2012/04/27 -- Conversation with Director Mayorkas on Tenant Occupancy Methodology


We listend on this teleconference, and here's our take.

Director Mayorkas reiterated the "deference" policy of USCIS which should govern EB-5 adjudications. Many stakeholders present physically voiced their opinion that CSC examiners do not actually follow this "deference" policy, which is the problem. The deference policy basically says that USCIS will give a deference to how USCIS has adjudicated previously, unless there has been material change in facts or there is a fraud. There appears to be some confusion as to whether USCIS should give deference where there is a new project but the same repetitive investment structure has been followed.

Now, Director Mayorkas actually at one point voiced the real issue, which is: What if what USCIS has adjudicated in the past is in conflict with the EB-5 law? In other words, he views the issue as what if what USCIS has approved does not comply with the EB-5 law?
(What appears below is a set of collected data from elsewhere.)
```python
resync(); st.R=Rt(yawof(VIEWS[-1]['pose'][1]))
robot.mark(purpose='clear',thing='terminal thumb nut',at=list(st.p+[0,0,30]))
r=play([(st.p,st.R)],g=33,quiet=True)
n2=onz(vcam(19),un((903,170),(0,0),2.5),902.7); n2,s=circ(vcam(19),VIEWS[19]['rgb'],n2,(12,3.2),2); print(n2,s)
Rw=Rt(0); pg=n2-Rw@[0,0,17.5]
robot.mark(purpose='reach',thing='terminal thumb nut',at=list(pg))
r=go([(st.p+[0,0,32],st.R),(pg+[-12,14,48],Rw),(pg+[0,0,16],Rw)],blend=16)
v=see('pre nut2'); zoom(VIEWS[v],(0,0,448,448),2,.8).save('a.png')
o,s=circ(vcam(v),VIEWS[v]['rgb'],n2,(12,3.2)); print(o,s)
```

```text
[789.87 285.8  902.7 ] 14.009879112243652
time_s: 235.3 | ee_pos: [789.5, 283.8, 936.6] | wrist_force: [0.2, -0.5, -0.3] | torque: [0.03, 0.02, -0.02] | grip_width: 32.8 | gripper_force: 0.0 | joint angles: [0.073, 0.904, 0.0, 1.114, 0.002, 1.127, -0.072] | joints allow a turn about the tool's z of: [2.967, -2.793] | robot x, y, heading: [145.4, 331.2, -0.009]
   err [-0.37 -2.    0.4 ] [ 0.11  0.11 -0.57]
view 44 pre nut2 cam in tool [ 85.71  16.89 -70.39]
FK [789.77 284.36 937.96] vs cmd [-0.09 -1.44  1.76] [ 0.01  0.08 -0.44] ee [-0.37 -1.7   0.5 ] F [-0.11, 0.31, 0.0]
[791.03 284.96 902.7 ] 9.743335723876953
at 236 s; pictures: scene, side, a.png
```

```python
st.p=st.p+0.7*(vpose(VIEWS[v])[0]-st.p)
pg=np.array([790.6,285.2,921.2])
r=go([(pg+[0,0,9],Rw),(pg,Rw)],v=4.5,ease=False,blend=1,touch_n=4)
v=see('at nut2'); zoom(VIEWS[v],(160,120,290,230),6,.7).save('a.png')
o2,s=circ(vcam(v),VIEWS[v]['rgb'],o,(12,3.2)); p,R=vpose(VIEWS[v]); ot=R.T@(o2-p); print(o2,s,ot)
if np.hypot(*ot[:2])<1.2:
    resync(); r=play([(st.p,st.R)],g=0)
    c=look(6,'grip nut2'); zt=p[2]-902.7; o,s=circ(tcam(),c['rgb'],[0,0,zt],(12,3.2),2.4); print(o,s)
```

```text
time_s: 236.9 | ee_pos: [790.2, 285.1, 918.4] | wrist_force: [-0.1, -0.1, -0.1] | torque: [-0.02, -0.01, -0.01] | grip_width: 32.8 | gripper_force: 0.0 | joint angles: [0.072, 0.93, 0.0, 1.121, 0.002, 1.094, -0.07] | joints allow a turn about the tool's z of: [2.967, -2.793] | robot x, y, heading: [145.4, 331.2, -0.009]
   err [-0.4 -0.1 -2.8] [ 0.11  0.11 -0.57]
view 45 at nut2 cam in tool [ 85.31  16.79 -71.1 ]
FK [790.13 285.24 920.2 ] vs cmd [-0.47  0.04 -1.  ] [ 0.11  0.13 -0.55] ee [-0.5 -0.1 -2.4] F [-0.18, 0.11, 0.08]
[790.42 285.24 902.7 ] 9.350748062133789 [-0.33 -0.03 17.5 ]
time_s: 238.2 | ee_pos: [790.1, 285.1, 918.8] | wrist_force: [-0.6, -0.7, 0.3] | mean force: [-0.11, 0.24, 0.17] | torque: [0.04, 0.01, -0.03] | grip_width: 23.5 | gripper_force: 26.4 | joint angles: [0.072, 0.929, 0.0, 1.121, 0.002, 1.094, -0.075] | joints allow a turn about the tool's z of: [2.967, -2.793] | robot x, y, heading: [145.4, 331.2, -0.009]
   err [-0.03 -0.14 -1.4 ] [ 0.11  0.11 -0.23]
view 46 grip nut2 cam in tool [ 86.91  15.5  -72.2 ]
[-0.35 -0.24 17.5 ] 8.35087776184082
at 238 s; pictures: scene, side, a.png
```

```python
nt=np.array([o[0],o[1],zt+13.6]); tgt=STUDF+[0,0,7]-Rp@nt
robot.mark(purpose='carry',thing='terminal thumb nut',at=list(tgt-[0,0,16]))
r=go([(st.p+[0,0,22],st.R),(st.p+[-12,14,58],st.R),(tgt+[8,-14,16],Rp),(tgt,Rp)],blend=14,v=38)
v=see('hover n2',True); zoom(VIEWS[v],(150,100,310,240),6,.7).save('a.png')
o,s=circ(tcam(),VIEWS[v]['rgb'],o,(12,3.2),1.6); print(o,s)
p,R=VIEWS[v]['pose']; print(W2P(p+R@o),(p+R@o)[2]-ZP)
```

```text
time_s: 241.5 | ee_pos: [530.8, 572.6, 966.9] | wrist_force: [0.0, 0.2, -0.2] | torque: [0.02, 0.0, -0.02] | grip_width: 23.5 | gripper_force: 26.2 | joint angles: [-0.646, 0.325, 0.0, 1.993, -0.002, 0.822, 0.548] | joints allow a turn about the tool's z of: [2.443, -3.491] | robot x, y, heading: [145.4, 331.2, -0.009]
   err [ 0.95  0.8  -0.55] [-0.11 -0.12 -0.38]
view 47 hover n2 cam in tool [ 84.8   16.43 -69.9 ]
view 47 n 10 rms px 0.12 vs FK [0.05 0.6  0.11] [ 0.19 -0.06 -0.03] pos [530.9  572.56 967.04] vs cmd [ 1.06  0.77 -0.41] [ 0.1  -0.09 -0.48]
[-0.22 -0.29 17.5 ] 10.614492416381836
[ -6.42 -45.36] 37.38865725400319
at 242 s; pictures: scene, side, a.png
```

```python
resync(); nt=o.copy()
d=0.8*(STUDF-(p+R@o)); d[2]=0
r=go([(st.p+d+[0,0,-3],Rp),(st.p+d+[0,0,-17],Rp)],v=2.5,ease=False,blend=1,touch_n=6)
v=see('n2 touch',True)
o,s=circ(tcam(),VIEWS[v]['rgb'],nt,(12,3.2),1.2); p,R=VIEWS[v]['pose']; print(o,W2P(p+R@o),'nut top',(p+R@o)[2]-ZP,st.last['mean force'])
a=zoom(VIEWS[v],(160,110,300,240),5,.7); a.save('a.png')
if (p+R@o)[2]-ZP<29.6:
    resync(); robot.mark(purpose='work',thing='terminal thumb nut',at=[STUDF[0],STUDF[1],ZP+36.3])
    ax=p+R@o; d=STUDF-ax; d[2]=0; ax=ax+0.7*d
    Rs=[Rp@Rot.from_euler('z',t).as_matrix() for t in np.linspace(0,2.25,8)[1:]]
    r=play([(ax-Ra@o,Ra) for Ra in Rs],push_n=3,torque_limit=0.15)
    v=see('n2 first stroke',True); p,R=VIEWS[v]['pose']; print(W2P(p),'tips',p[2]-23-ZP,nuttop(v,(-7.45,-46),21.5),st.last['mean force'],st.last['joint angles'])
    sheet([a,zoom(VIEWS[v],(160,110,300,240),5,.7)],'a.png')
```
Will USCIS still give a due deference to it? Director Mayorkas said "I am not sure what we will do in this case."

There were also hints that the "exemplar" pre-approval procedure might get discontinued because USCIS noticed instances where actual I-526 petitions submitted differ in material aspects from the information contained in the "exemplar" pre-approval requests. We believe this development was due to several large EB-5 projects which did not disclose all details.

What does Director Mayorkas mean by the "deference" that should be accorded to previous adjudications by USCIS? Let's examine what he said exactly:

Consistent with our deference policy, we are communicating to our adjudicators that they are to accord deference to prior adjudications. Our adjudicators should rely on a previous determination that the economic methodology is reasonable when the economic methodology is presented to us in later a proceeding based on materially similar facts.

For example, if we approved a Form I-924 Regional Center Application based on a specifically-identified project, including the specific locations and industries involved, we will not revisit the determination that the economic model and underlying business plan were reasonable when adjudicating related Form I-526 petitions, Form I-485 applications, or Form I-829 petitions. If we approved an I-526 petition for an immigrant investor based on a specifically-identified project, not associated with a Regional Center, we will not revisit the determination that the business plan was reasonable when adjudicating the investor’s related I-485 or I-829 petition. If, however, the facts underlying the application of the economic methodology have materially changed, then we will conduct a fresh review of the new facts to determine whether the petitioner or applicant has complied with the requirements of the EB-5 program, including the job creation requirement.

Let me explain as simply as possible what aspects of the tenant-occupancy RFE I agree and disagree with.

I agree with USCIS' requiring that the tenants' employees not simply be relocated employees, and our understanding is that USCIS always required this anyway, so this is not really a change in the policy. Where I disagree with USCIS is in regards to the "excess demand" or "jobs displacement" requirement, which are two sides of the same coin. It is extremely unreasonable to require a petitioner to show that there is an excess demand or the subject project is not displacing jobs from competitors in the subject region, precisely because USCIS is requiring the petitioner to evidence the broad economic market conditions in the region which often is impossible to gather data and ascertain AND moreover, which economic condition changes quickly. Simply put, the market forces do not operate this way. A business person in a real business world pursues a job-creating project because they think they can make profit, not because there is an "excess demand". USCIS is basically telling them to abandon their projects when there is no "excess demand". Also, often it's too difficult to demonstrate "excess demand" because there is not enough data and because economic condition changes too quickly.

For example, I can make a very strong argument that Apple iPhone takes jobs away from other competitors, i.e., causes jobs displacement, because without iPhones, consumers would buy other smartphones. This "excess demand" requirement is actually counter-productive to job-creation because it prevents new projects. This "excess demand" requirement is demanding that a business person pursue a project just to comply with this "excess demand" requirement, when frankly, the business people don't give a damn about "excess demand" when they decide to pursue projects. Very simply put, this is so out of touch with the way the real business world works that I am truly surprised at this too academic interpretation -- which by the way may discourage job-creation -- suddenly taken up by USCIS.